A classic leather jacket like the Schott Perfecto looks cool, but doesn’t shed a lot of rain.

We’ve discussed most of these already, but the main downsides to leathers are expense, poor breathability, and lack of versatility. Also, while quality leathers are more protective than textile, the cheapest may offer no more protection than a denim jacket. All leather riding gear is not created equal.

Also, beware of fashion jackets that are merely styled as “motorcycle” jackets – if the leather is comfortably thin it will offer little protection, and if the stitching is inferior, it will pull away on impact and render the jacket useless.
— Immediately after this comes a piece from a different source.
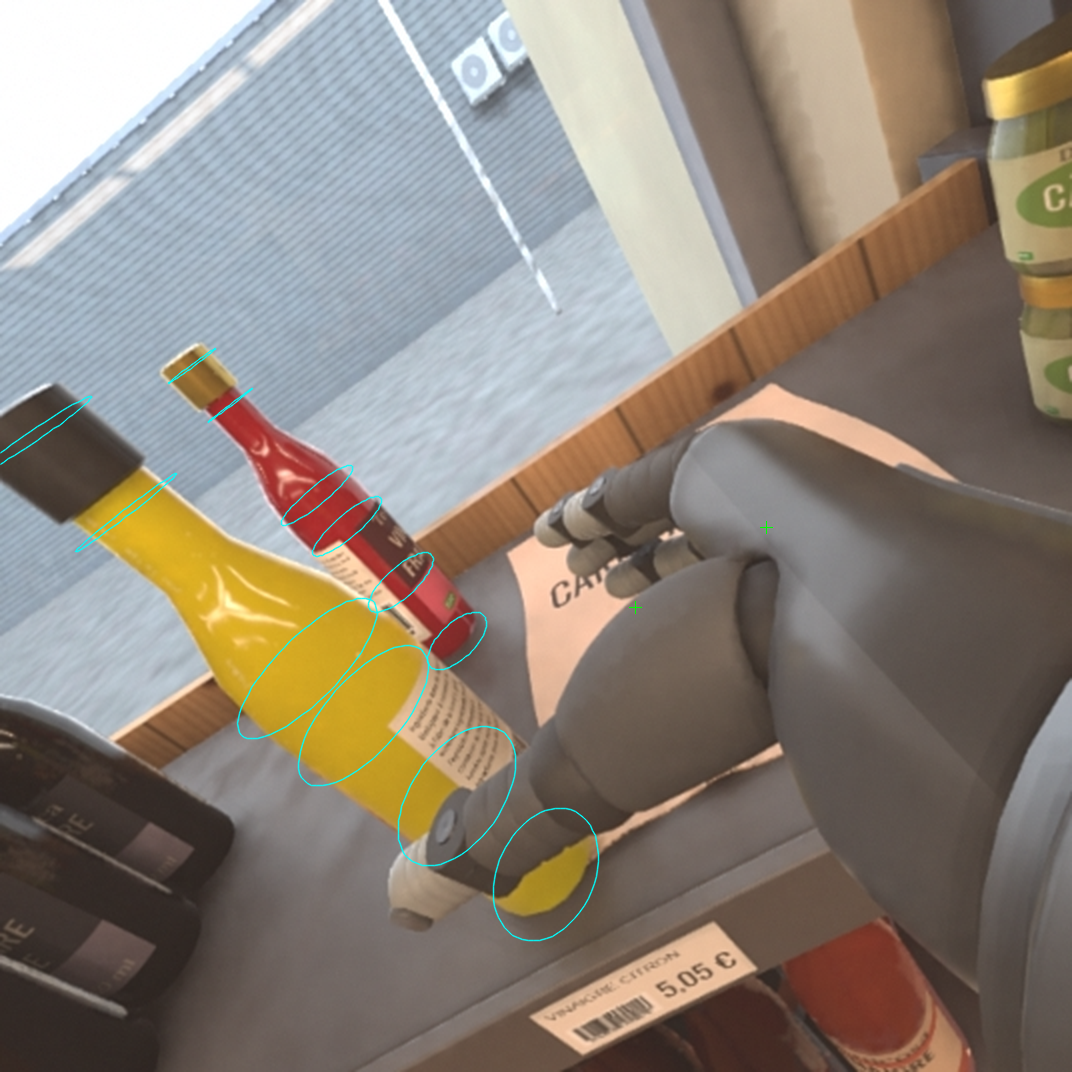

If you want the features of both leather and textile, you can have that — some gearmakers (Macna, for one) have textile construction, but leather pieces added to the areas most likely to be impacted in a crash. This compromise is perhaps the best solution for anyone who’s not taking to the track.

If you want the best of both worlds, some gear (like this Macna Chameleon jacket) combine textile and leather to offer maximum versatility and protection.
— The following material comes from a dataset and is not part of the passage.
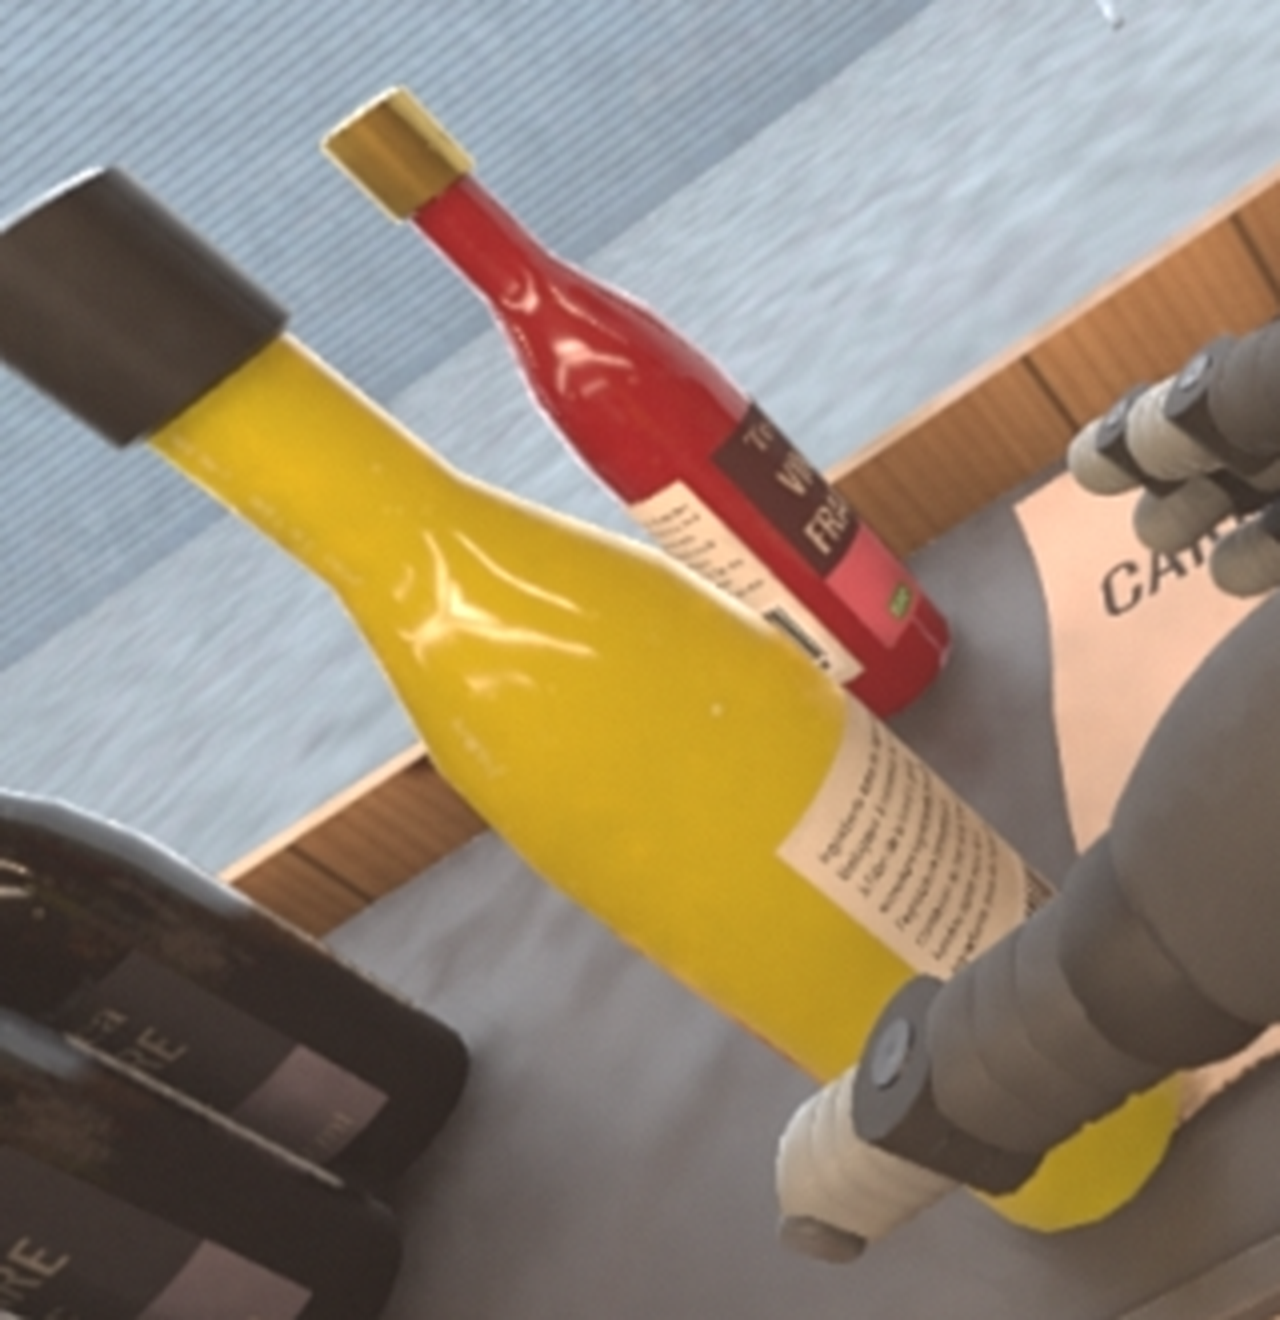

What’s for you? If you’re a street rider who’s a sensible motorist and not hooning about at excessive speeds, a textile jacket and pants will get the job done, keeping you comfortable in variable weather conditions; if money is tight, textile gear can also be had at a lower price than leather. If you’re an adventure rider who’s looking for gear that works on the street and in the dirt, textile is what you want. But if you’re looking for gear that holds up in a high-speed off, or gear that has classic biker jacket looks, you’ll want leather.
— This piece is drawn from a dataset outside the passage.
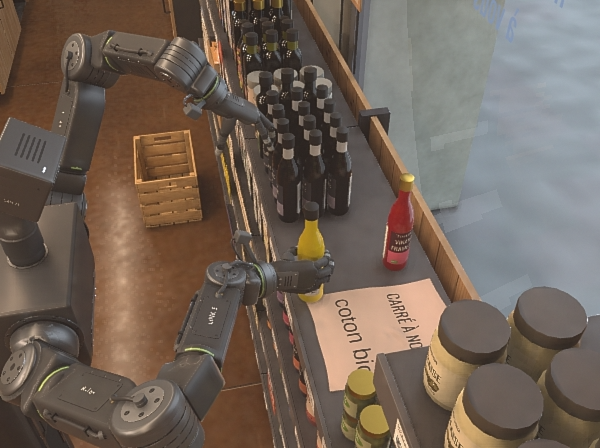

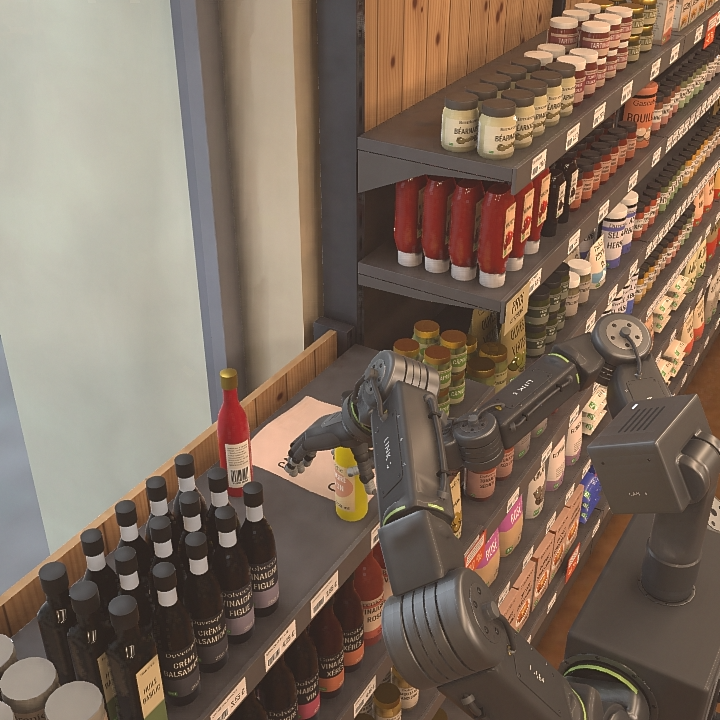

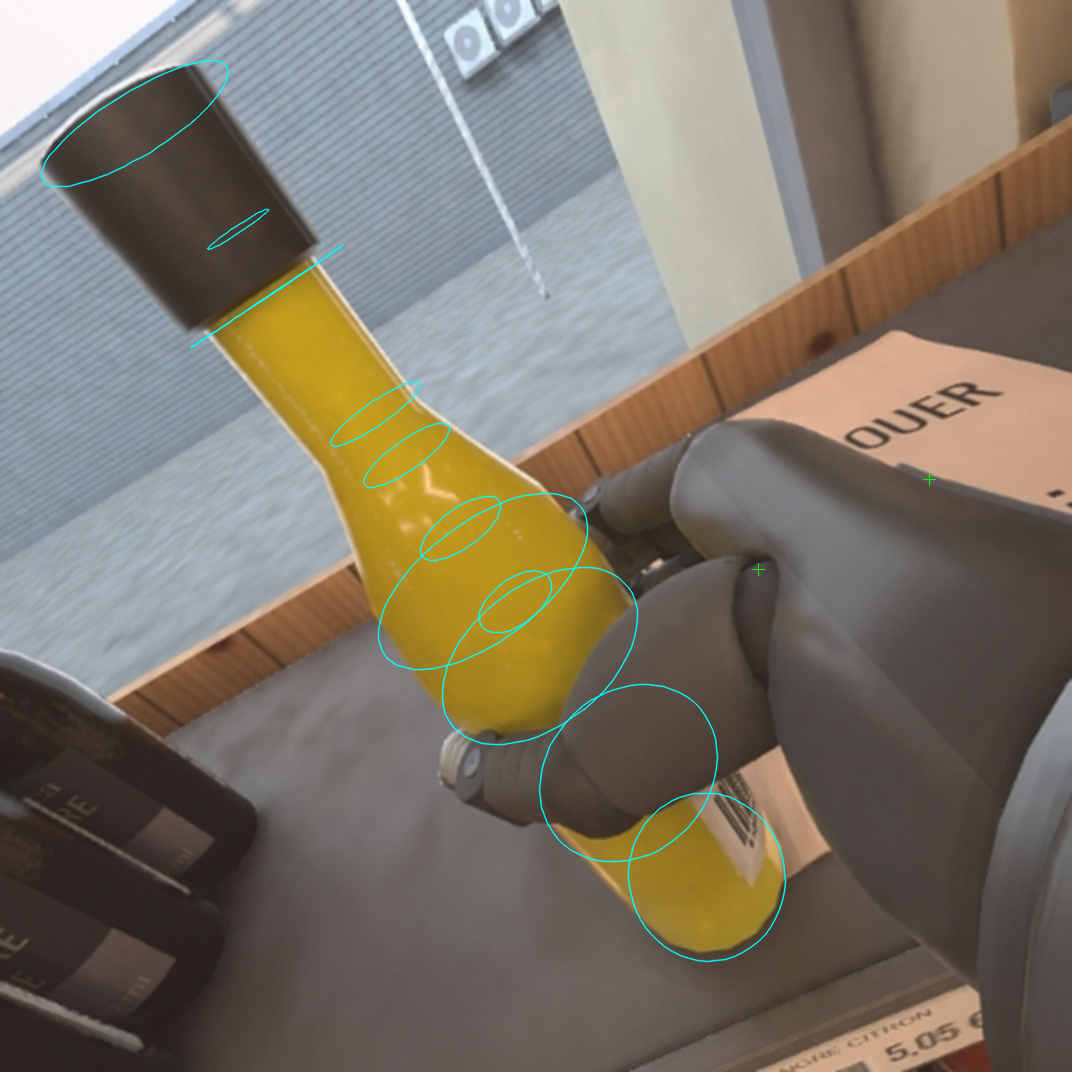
  1. It’s important to differentiate “protection”. The article is really talking about abrasion protection, but doesn’t get into impact protection. Good leather gives similar or better abrasion protection than textile with a high cordura density at the wear prone locations. And leather my survive better to allow a second use after an off, but often leather doesn’t come with CE rated armour, or only in the shoulders and elbows. You often need to purchase a separate back protector, although some leather jackets offer snaps or a pouch to fit certain models.

    Oh, and I had to laugh at that image of a “classic leather jacket”. Anyone who has ever ridden with a jacket with a collar knows that they’ll get beaten about the neck and chin with the wind at speeds over 40 kph. Those snaps on the collar add additional self abuse.

    • I’ve never worn one of those, but I always assumed they were supposed to be snapped shut at speed. But then again, I’m no Marlon Brando impersonator.

  2. My vented leather jacket when opened up is pretty much as breathable as my mesh jacket; the armour keeps the leather off you and allows a lot of flow. When zipped up and with the liner in, it is warmer than my fabric 3/4 jacket. Only bad time is extreme heat at a stop or very slow speed. It is a First Gear, probably about 15 years old and like new.